Repetition is also an important element in the first few chapters. This appears when the narrator calls Karintha “as innocently lovely as a November cotton flower” (2), which foreshadows the upcoming poem/chapter “November Cotton Flower.” Toomer also uses repetition through the epigraphs that repeat within the stories as well. As a technique often used in Modernist literature, repetition (among other elements) helps readers to identify this text as such.
In his poetry, Toomer uses stark imagery of nature and animals to make social commentary. In “November Cotton Flower,” he contrasts the beautiful cotton flower and the dying autumn environment.
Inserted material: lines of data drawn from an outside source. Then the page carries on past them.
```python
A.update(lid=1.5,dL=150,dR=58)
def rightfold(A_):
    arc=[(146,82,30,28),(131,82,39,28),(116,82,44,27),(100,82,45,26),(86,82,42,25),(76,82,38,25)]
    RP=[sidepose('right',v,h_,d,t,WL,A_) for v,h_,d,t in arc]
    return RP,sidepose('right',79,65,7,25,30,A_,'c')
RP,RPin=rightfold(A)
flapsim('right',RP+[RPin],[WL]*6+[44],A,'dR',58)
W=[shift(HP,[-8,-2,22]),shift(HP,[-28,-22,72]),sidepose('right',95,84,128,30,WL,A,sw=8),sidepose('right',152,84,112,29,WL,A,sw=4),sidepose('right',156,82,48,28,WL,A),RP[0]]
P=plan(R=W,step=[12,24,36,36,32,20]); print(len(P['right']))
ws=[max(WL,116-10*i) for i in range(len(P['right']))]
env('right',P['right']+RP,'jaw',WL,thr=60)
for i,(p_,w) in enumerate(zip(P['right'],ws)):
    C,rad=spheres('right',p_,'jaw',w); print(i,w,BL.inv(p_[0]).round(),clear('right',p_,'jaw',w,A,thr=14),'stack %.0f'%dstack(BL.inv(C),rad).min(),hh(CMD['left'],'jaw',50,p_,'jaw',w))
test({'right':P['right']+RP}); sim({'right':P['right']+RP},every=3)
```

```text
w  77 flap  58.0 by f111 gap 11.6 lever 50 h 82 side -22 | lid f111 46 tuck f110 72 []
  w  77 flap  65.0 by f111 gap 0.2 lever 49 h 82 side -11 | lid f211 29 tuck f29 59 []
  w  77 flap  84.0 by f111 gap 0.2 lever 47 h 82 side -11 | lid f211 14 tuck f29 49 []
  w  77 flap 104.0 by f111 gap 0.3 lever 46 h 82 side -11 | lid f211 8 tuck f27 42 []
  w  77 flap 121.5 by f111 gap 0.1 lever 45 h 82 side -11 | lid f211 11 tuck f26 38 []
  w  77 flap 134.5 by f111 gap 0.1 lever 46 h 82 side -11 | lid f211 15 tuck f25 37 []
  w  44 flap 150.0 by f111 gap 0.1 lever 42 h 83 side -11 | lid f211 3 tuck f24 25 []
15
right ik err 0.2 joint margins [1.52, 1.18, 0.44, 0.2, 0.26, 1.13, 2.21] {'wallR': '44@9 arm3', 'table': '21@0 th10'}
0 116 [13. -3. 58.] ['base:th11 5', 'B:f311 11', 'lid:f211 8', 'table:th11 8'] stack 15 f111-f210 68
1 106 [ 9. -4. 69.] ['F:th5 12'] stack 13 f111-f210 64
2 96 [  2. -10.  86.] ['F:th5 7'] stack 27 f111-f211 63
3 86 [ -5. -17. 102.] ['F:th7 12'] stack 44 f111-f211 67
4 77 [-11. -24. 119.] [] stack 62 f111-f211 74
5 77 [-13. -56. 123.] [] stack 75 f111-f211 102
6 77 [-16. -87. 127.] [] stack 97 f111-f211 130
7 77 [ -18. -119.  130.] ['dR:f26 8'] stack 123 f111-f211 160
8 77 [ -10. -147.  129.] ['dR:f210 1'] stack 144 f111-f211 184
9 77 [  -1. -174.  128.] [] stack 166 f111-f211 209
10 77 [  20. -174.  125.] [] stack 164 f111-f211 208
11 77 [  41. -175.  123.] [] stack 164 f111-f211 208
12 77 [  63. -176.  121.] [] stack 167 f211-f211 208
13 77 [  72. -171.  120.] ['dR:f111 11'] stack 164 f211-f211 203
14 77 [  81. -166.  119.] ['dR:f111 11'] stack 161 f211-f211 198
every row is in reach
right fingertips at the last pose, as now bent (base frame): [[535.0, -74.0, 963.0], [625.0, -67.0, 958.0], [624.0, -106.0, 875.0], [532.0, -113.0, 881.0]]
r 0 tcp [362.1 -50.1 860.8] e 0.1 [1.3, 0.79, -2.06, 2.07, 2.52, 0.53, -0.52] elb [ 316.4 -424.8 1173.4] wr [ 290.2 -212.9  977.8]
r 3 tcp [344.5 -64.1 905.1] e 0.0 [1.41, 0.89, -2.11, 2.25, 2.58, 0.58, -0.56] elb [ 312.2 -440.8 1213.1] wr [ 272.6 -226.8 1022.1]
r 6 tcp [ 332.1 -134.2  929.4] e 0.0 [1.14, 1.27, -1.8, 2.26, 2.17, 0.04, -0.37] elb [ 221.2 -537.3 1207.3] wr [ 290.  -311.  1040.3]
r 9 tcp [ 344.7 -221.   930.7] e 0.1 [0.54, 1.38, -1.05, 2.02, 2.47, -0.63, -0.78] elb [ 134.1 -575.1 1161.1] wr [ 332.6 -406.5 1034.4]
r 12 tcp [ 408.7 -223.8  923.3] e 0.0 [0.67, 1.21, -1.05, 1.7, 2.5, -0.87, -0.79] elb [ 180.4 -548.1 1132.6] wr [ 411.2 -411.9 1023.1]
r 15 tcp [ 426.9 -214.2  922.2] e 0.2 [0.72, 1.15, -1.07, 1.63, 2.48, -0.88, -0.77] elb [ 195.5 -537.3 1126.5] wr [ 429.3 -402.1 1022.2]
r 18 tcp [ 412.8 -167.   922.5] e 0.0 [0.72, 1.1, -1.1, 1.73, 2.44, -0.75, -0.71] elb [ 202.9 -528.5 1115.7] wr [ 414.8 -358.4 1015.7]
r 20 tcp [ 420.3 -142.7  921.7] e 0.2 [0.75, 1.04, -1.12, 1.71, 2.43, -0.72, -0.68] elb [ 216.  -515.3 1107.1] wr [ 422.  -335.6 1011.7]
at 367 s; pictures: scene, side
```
Through this contrast, Toomer makes a commentary on the possibilities for beauty in conditions of poverty and social inequality. In “Reapers,” Toomer introduces an element of violence into an otherwise ordinary rural undertaking—reaping a crop. It is perhaps a commentary on the damaging interactions between man and nature in a slowly but increasingly industrialized society. Yet, as Toomer draws a line between man and nature/animals, he also conflates the two (as he repeatedly does in Cane). For example, the “Black reapers” mirror the “Black horses” in their description and their parallel act of wielding sharp tools—the scythes and the mowers.
Finally, time is an essential element here in these chapters. The time of year (the fall season) is the backdrop for “November Cotton Flower;” likewise, it is autumn when the narrator witnesses Becky’s chimney collapse (8). Being early or premature features prominently in “November Cotton Flower” and “Karintha,” where the flower appears far before its season and where Karintha reaches sexual maturity as a child. In “Face,” the poem’s subject is a woman marked by time, her old age and sorrowful experiences apparent in her body. “Karintha” and “Becky” both offer examples where temporality is distorted. In both stories, the narrative has the characters age suddenly. In one paragraph, Karintha is a girl, and in the next, she is a woman; likewise, in one paragraph, Becky’s boys are a toddler and an infant, and in the next, they are “two big fellows” (7). Only “Reapers” has little to do with time, though it does depict what might be the harvesting season.